Honestly, it's a bit of a complicated question. Unfortunately, the dog training industry is not regulated, and anyone can call themselves a dog trainer, no special degree, education, experience required. This is what makes things very tricky for you as pet parents to decipher, who is going to take the best care of your pup?
You go online to search, and type in dog trainer. Honestly the first five that pop up for me are five people I would never recommend due to their training methods, lack of credentials, and past experiences with the trainers. However, to the unsuspecting pet parent, you see some 5 star reviews and trust that this person is going to take good care of you and your dog. They say they're a dog trainer right?! Sometimes it goes fine, and a lot of times it does not, ending in increased fear and frustration, and sometimes even trauma for both you and the dog.
So how, do you find a good trainer for you?
First, talk with them, what are their credentials, what is their experience? Examples of credentials that a trainer should have are KPA-CTP, CCUI, IAABC-CDBC or CAABC, CPDT-KA or KSA, CBCC-KA. These ensure that the trainer has had to undergo testing and demonstrate their skill set, along with maintaining continuing education to further knowledge of training.
What methods do they utilize for training- are they in line with what you are comfortable with. Do they practice utilizing aversive training methods? If so, I would highly recommend against that trainer, please see linked position statement below.

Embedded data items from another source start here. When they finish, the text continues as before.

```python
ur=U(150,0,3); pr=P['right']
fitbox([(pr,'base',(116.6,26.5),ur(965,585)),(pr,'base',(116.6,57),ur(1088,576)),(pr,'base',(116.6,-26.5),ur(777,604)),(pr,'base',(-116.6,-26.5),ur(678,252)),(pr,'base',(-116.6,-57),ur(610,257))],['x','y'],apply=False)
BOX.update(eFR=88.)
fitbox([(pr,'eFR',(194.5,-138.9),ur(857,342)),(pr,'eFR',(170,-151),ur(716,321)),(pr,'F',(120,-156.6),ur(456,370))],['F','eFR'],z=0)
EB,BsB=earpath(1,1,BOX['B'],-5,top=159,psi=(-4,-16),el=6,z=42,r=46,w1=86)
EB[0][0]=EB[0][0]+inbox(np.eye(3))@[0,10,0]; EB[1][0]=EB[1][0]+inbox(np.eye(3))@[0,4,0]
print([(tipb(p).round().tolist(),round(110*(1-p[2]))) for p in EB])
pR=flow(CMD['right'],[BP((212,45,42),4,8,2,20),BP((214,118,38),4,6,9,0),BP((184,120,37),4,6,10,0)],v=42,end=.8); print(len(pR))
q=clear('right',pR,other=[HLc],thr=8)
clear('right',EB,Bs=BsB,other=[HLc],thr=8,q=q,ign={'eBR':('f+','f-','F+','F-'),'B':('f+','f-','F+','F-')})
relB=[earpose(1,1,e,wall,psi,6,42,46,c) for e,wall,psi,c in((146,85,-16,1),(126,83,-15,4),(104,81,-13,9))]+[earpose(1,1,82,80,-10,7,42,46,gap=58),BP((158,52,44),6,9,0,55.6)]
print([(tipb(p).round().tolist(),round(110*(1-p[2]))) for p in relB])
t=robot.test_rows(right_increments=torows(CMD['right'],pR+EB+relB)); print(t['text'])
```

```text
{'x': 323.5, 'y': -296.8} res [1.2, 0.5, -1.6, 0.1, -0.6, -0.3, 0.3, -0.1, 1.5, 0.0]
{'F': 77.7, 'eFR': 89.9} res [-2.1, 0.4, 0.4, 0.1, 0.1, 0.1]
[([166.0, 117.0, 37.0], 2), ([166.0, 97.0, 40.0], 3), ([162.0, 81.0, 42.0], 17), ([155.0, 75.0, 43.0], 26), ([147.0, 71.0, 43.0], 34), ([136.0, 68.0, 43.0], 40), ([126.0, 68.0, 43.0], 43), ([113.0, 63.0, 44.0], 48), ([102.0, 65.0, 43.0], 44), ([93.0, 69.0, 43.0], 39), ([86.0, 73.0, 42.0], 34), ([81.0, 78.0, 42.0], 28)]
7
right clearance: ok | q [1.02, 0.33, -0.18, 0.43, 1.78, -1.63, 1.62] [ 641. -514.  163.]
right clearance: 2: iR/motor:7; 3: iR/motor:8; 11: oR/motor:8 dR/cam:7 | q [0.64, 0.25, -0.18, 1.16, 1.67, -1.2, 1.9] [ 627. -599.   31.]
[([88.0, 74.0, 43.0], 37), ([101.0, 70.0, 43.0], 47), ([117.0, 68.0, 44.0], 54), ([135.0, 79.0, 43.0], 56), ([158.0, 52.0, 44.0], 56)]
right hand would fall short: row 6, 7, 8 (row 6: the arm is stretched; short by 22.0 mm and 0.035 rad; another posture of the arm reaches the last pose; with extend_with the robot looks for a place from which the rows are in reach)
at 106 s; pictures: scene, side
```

There is SO much research on dog training, and trainers that are not practicing the latest up to date, scientifically proven methods are not doing right by your or your pup. Trainers that discourage feeding treats should be avoided as well, we don't work for free so why should our pets?

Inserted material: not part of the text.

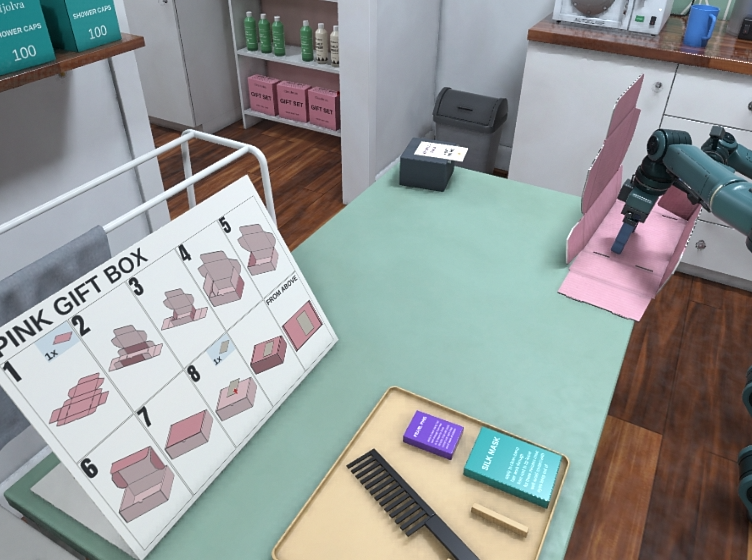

Does the trainer's teaching style seem to fit yours, and does their personality fit yours? This is someone that you should be 100% comfortable working with. Training is not one or two sessions then done. It's not going to be over in just a few weeks. It's something that you'll need to keep working on throughout the lifetime of the pet, so having a good relationship with a good trainer is essential for when you hit bumps in the road.
Does the trainer offer guarantees? If so, they are unrealistic. Nobody can ever promise that any animal is going to do exactly what they think we will. We can't even do that with people, and we can talk! Behavior is complicated, there are no guarantees, there is no timeline on when we can guarantee something will be fixed. Setting realistic expectations for change should be the goal, along with always being sure to modify the plan as we go when something isn't working.
Do you feel like you know what your trainer is doing? Can you teach somebody else what they have been teaching you? Can you practice these skills with your own dog when you go home? Training is not just about teaching the dog, it's about teaching ourselves as well!
Avoid trainers who do not feel veterinary involvement is essential. A veterinarian should always be a part of the team when working through behavioral problems in pets. Ensuring that a baseline medical work-up has been performed is essential, and advice on potential behavioral medications may be required.